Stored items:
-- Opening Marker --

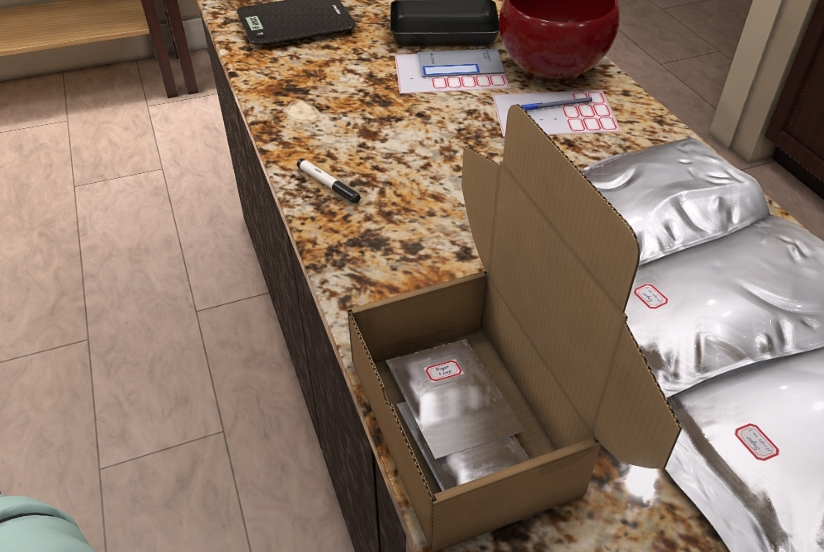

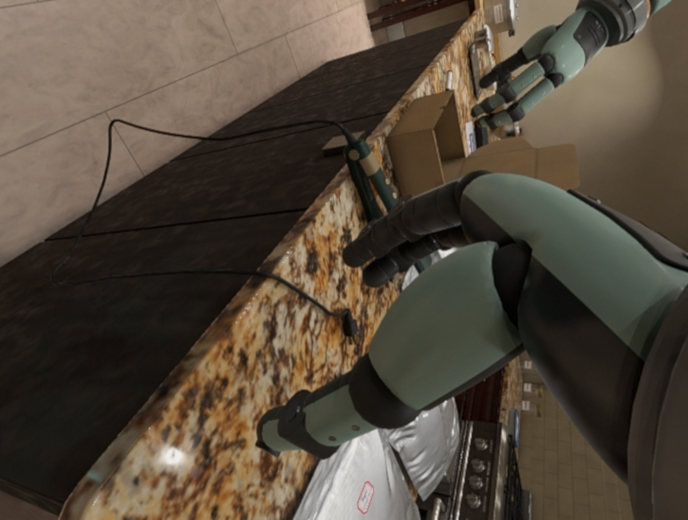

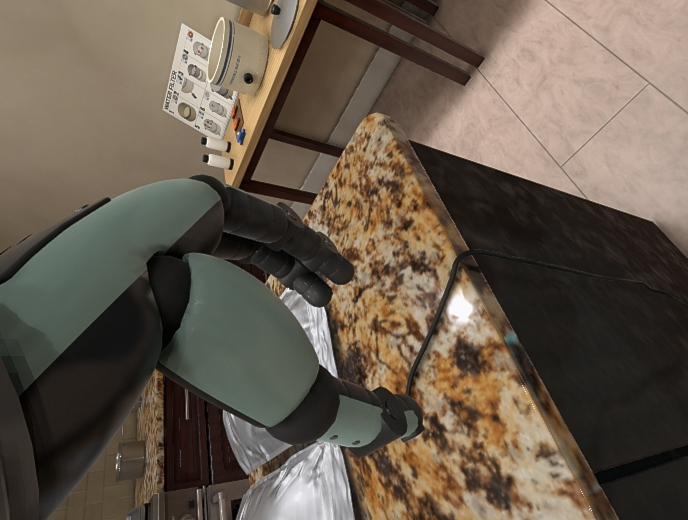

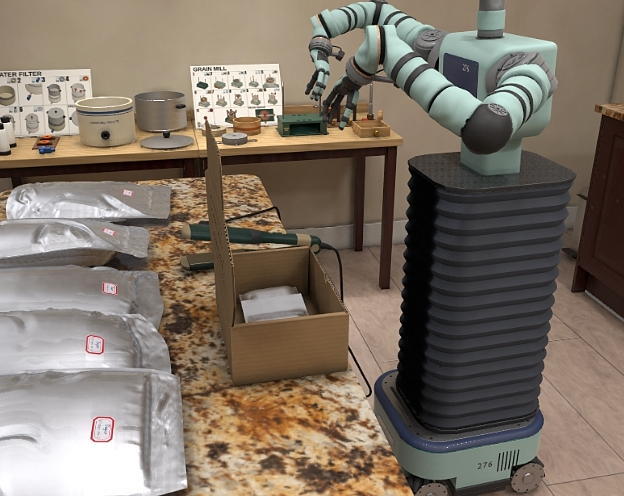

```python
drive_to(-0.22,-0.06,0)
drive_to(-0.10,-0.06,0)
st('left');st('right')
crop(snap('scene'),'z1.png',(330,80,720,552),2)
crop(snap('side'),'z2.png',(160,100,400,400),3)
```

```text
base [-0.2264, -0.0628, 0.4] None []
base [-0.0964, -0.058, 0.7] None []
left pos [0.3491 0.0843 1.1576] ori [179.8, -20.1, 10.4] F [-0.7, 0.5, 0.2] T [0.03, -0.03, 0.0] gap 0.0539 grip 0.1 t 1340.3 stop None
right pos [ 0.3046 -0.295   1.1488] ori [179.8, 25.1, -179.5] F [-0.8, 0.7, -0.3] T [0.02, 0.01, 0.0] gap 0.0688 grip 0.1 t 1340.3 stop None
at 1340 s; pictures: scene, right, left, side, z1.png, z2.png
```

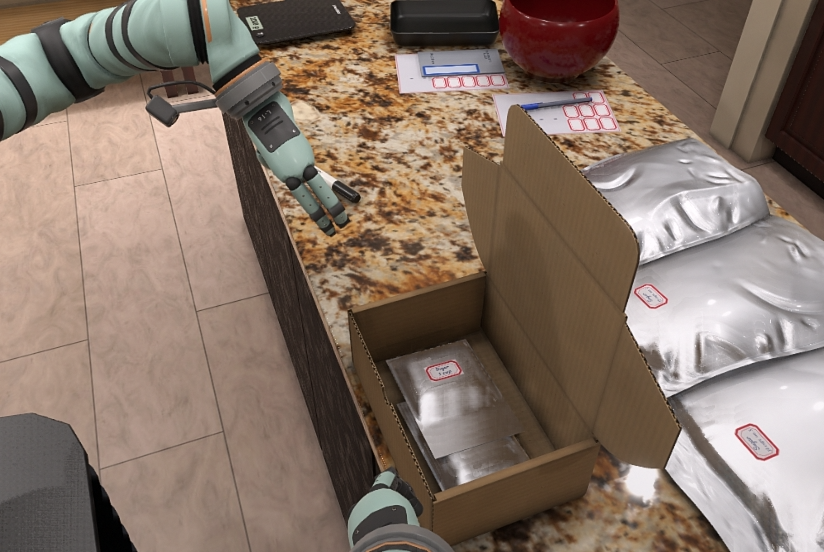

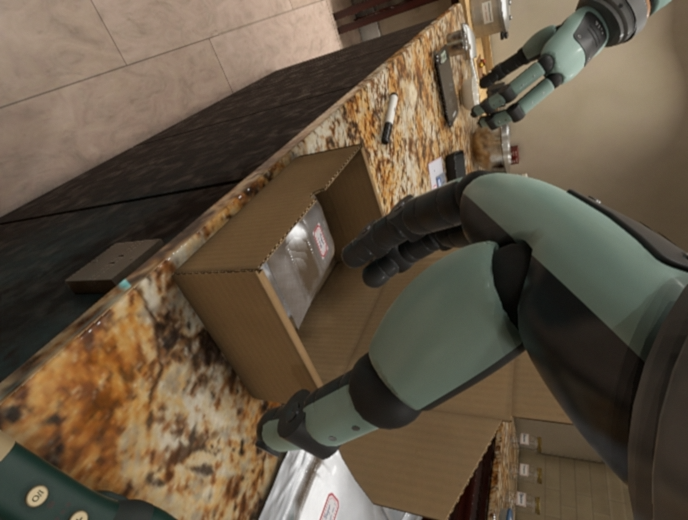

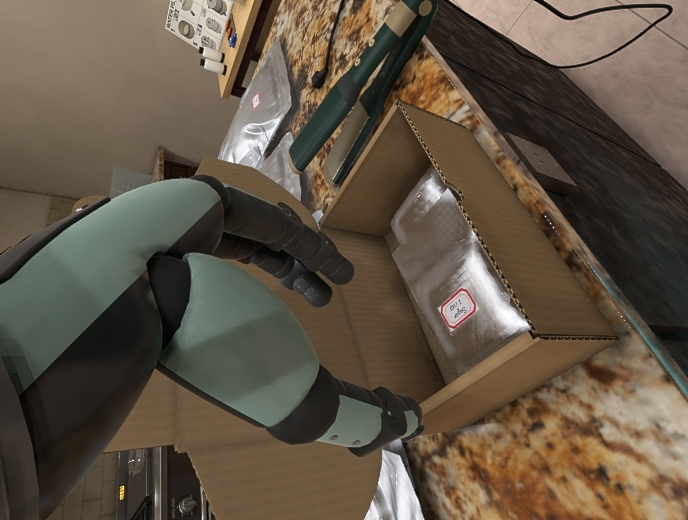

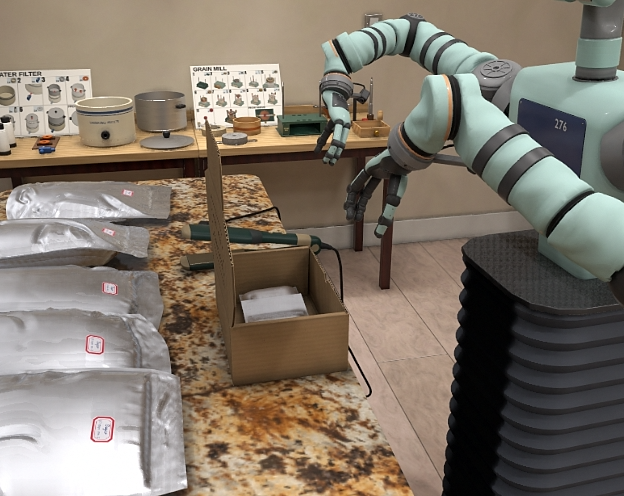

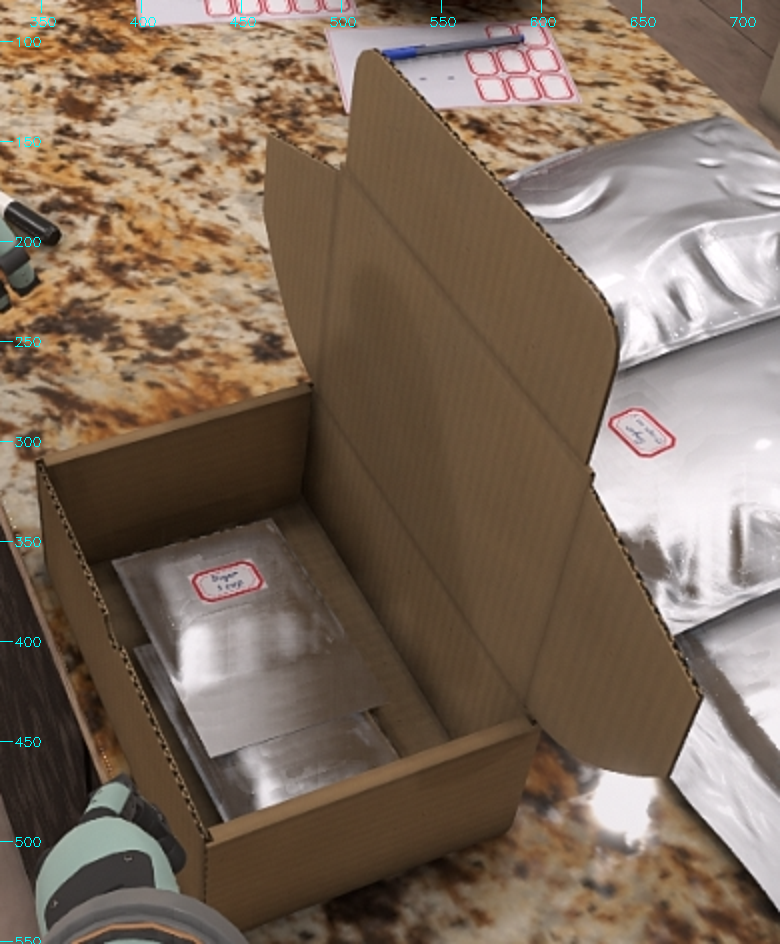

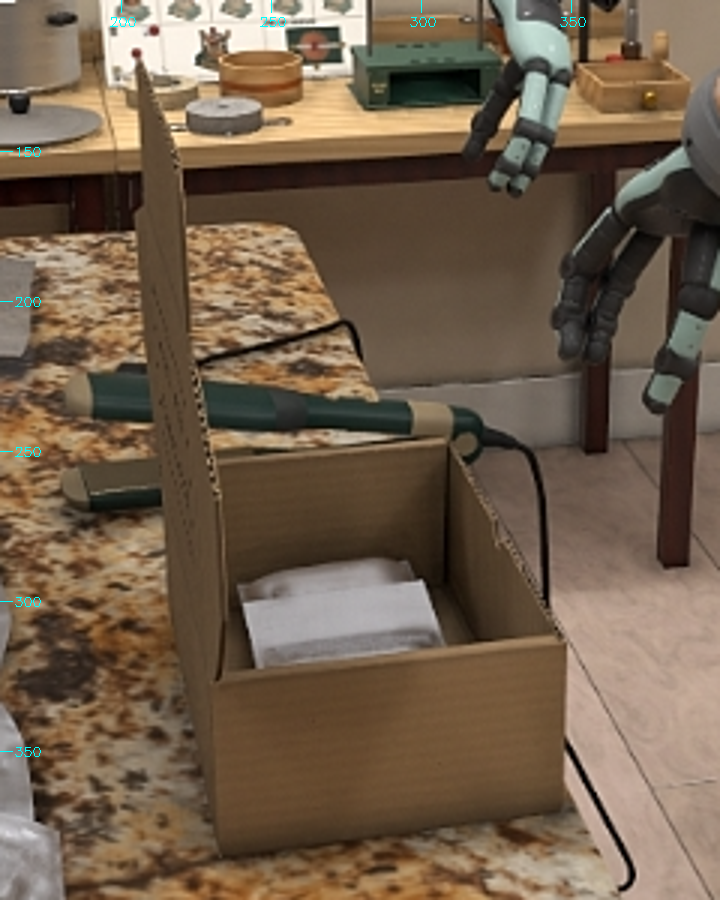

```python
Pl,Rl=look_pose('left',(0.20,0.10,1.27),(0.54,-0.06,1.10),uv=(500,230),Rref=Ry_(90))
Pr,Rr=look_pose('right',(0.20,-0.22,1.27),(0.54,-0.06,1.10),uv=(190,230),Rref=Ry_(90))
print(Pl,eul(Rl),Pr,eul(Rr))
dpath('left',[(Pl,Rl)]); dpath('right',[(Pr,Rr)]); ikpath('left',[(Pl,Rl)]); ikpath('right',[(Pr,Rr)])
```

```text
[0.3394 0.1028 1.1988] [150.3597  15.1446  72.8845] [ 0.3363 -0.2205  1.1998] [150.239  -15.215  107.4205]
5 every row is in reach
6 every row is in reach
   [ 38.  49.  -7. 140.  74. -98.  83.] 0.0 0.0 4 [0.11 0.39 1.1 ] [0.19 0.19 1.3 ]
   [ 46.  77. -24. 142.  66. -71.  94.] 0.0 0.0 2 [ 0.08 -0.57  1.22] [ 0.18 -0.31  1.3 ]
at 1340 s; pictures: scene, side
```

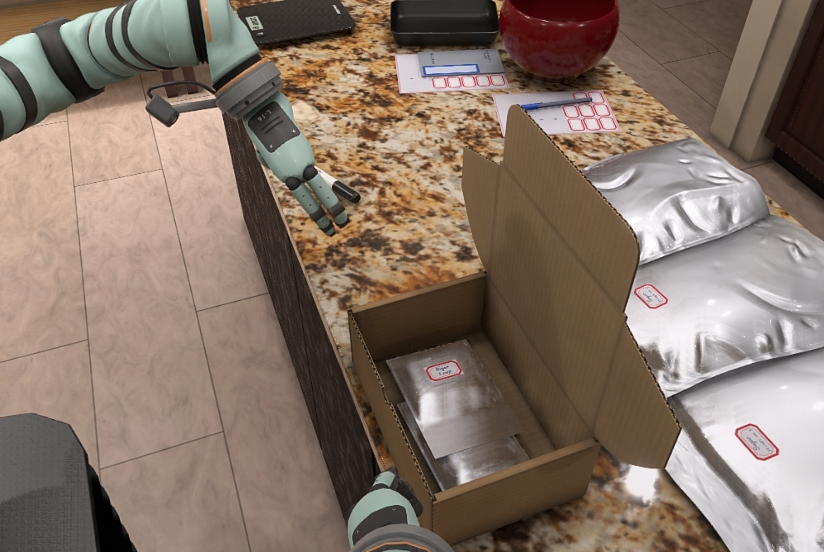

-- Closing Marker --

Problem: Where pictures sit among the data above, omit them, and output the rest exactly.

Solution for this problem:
```python
drive_to(-0.22,-0.06,0)
drive_to(-0.10,-0.06,0)
st('left');st('right')
crop(snap('scene'),'z1.png',(330,80,720,552),2)
crop(snap('side'),'z2.png',(160,100,400,400),3)
```

```text
base [-0.2264, -0.0628, 0.4] None []
base [-0.0964, -0.058, 0.7] None []
left pos [0.3491 0.0843 1.1576] ori [179.8, -20.1, 10.4] F [-0.7, 0.5, 0.2] T [0.03, -0.03, 0.0] gap 0.0539 grip 0.1 t 1340.3 stop None
right pos [ 0.3046 -0.295   1.1488] ori [179.8, 25.1, -179.5] F [-0.8, 0.7, -0.3] T [0.02, 0.01, 0.0] gap 0.0688 grip 0.1 t 1340.3 stop None
at 1340 s; pictures: scene, right, left, side, z1.png, z2.png
```







```python
Pl,Rl=look_pose('left',(0.20,0.10,1.27),(0.54,-0.06,1.10),uv=(500,230),Rref=Ry_(90))
Pr,Rr=look_pose('right',(0.20,-0.22,1.27),(0.54,-0.06,1.10),uv=(190,230),Rref=Ry_(90))
print(Pl,eul(Rl),Pr,eul(Rr))
dpath('left',[(Pl,Rl)]); dpath('right',[(Pr,Rr)]); ikpath('left',[(Pl,Rl)]); ikpath('right',[(Pr,Rr)])
```

```text
[0.3394 0.1028 1.1988] [150.3597  15.1446  72.8845] [ 0.3363 -0.2205  1.1998] [150.239  -15.215  107.4205]
5 every row is in reach
6 every row is in reach
   [ 38.  49.  -7. 140.  74. -98.  83.] 0.0 0.0 4 [0.11 0.39 1.1 ] [0.19 0.19 1.3 ]
   [ 46.  77. -24. 142.  66. -71.  94.] 0.0 0.0 2 [ 0.08 -0.57  1.22] [ 0.18 -0.31  1.3 ]
at 1340 s; pictures: scene, side
```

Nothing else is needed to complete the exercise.